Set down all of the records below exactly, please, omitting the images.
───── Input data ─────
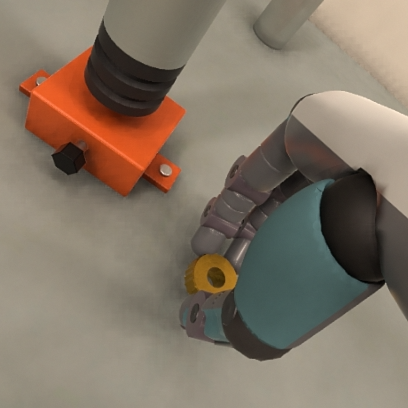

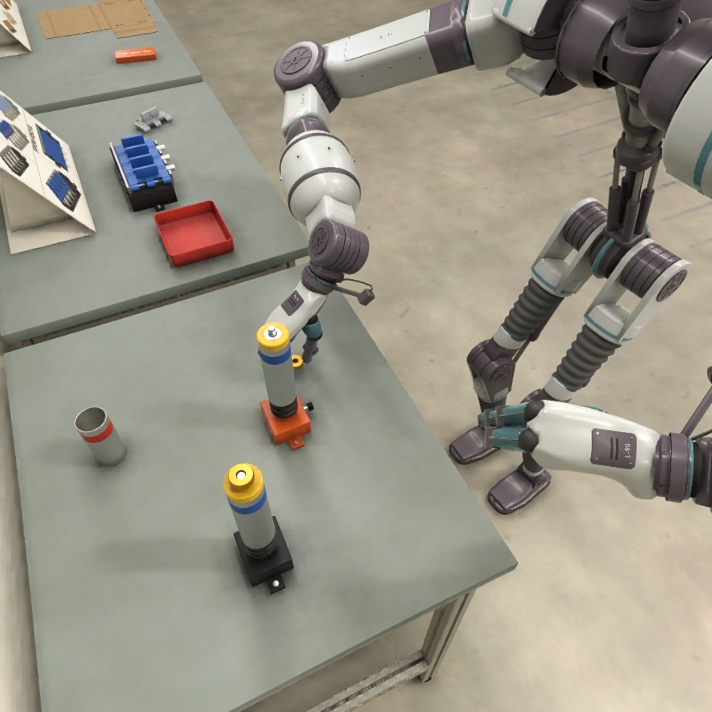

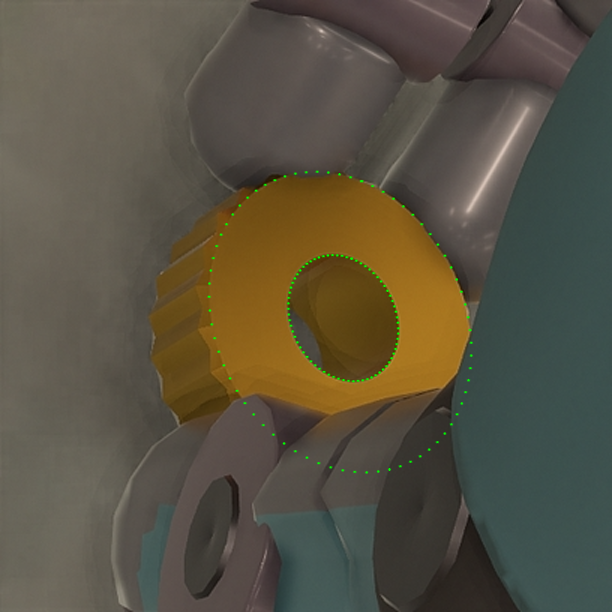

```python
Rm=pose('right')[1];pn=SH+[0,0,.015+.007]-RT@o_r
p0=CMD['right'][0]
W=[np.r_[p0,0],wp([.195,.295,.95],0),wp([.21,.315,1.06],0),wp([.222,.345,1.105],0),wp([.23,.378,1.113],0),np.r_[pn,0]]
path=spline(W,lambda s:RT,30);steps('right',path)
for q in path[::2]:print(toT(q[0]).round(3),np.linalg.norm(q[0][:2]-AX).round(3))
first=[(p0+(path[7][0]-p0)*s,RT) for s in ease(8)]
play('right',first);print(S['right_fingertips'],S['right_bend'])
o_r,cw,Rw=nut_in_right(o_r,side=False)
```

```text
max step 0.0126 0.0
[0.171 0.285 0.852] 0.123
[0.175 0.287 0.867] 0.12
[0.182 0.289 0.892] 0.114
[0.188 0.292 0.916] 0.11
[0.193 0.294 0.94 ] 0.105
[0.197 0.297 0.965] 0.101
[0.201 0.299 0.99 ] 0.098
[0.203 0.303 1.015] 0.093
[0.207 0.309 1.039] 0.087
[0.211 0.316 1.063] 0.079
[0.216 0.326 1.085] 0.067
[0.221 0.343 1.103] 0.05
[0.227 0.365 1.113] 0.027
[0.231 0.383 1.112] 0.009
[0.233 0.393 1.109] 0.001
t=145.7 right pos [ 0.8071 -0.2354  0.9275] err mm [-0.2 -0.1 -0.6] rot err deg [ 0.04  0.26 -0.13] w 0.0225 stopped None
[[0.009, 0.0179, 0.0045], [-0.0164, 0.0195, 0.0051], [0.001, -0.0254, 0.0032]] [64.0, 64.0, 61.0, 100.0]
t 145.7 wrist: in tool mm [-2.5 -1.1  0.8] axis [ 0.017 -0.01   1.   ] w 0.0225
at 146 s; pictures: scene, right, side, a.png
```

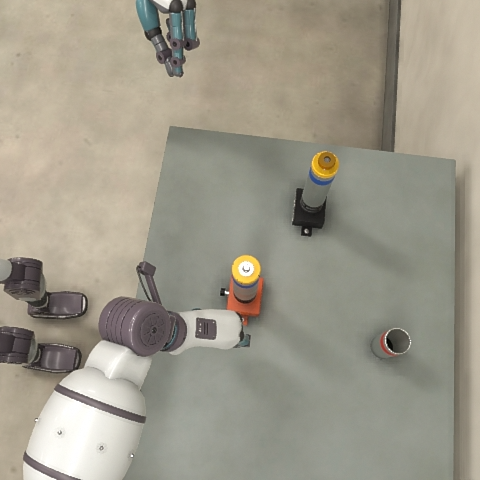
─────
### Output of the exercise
```python
Rm=pose('right')[1];pn=SH+[0,0,.015+.007]-RT@o_r
p0=CMD['right'][0]
W=[np.r_[p0,0],wp([.195,.295,.95],0),wp([.21,.315,1.06],0),wp([.222,.345,1.105],0),wp([.23,.378,1.113],0),np.r_[pn,0]]
path=spline(W,lambda s:RT,30);steps('right',path)
for q in path[::2]:print(toT(q[0]).round(3),np.linalg.norm(q[0][:2]-AX).round(3))
first=[(p0+(path[7][0]-p0)*s,RT) for s in ease(8)]
play('right',first);print(S['right_fingertips'],S['right_bend'])
o_r,cw,Rw=nut_in_right(o_r,side=False)
```

```text
max step 0.0126 0.0
[0.171 0.285 0.852] 0.123
[0.175 0.287 0.867] 0.12
[0.182 0.289 0.892] 0.114
[0.188 0.292 0.916] 0.11
[0.193 0.294 0.94 ] 0.105
[0.197 0.297 0.965] 0.101
[0.201 0.299 0.99 ] 0.098
[0.203 0.303 1.015] 0.093
[0.207 0.309 1.039] 0.087
[0.211 0.316 1.063] 0.079
[0.216 0.326 1.085] 0.067
[0.221 0.343 1.103] 0.05
[0.227 0.365 1.113] 0.027
[0.231 0.383 1.112] 0.009
[0.233 0.393 1.109] 0.001
t=145.7 right pos [ 0.8071 -0.2354  0.9275] err mm [-0.2 -0.1 -0.6] rot err deg [ 0.04  0.26 -0.13] w 0.0225 stopped None
[[0.009, 0.0179, 0.0045], [-0.0164, 0.0195, 0.0051], [0.001, -0.0254, 0.0032]] [64.0, 64.0, 61.0, 100.0]
t 145.7 wrist: in tool mm [-2.5 -1.1  0.8] axis [ 0.017 -0.01   1.   ] w 0.0225
at 146 s; pictures: scene, right, side, a.png
```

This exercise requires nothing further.